Despite years of sustained critical acclaim for his music and books, Vlautin isn’t exactly free himself, either. He still has to work for a living, and is already well into the first draft of another novel. As for his music career, he’s currently preparing to tour with a new side project called The Delines, and also “getting ready to roll out another record” with Richmond Fontaine.
“I haven’t made a ton of dough off of anything I’ve done,” he says, shrugging. “So I’m still making about the same amount of money I was making when I was a house painter. It’s just a lot easier than house painting.”
A film version of his debut novel, The Motel Life, starring Emile Hirsch, Stephen Dorff and Kris Kristofferson, was released last year. Surely he made a few quid from that?
“It took the heat off me, that’s for sure, for a couple of years,” he admits. “You never think that sort of stuff is actually going to happen. This friend of mine said, ‘If they make a movie of yours, it’s so rare, it’s like hitting the lottery. And if the movie is good, man, it’s a miracle of God!’ And the more I learned about people’s stories dealing with movies, it is really rare.
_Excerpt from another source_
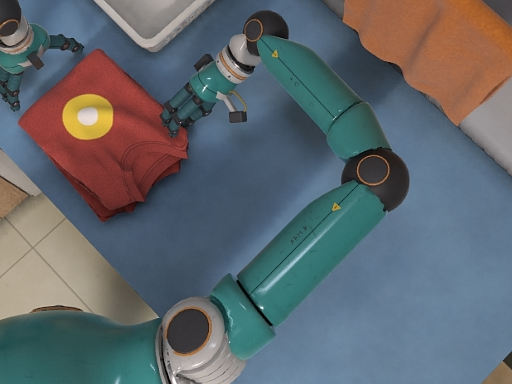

“So I was very lucky that they did make the movie. They shot it in my hometown, and they shot it in a lot of places where it takes place in the book. A lot of the bars, restaraunts, even in the casino: they were really loyal. And they stewed over it, and worried over it. They tried the best they could. I’m really happy with it.”
Advertisement
What’s your next book about?
“I’m three-quarters of the way through the first draft of a novel about two Nevada guys
who get laid off from a ranch, and they just kind of drift around the South West. It’s a gift to myself, because The Free was so taxing and so hard. I bled into that book, so this one is for me. It’s fun. It’s one of the funnest things I’ve ever written.”
The Free is published by Faber & Faber.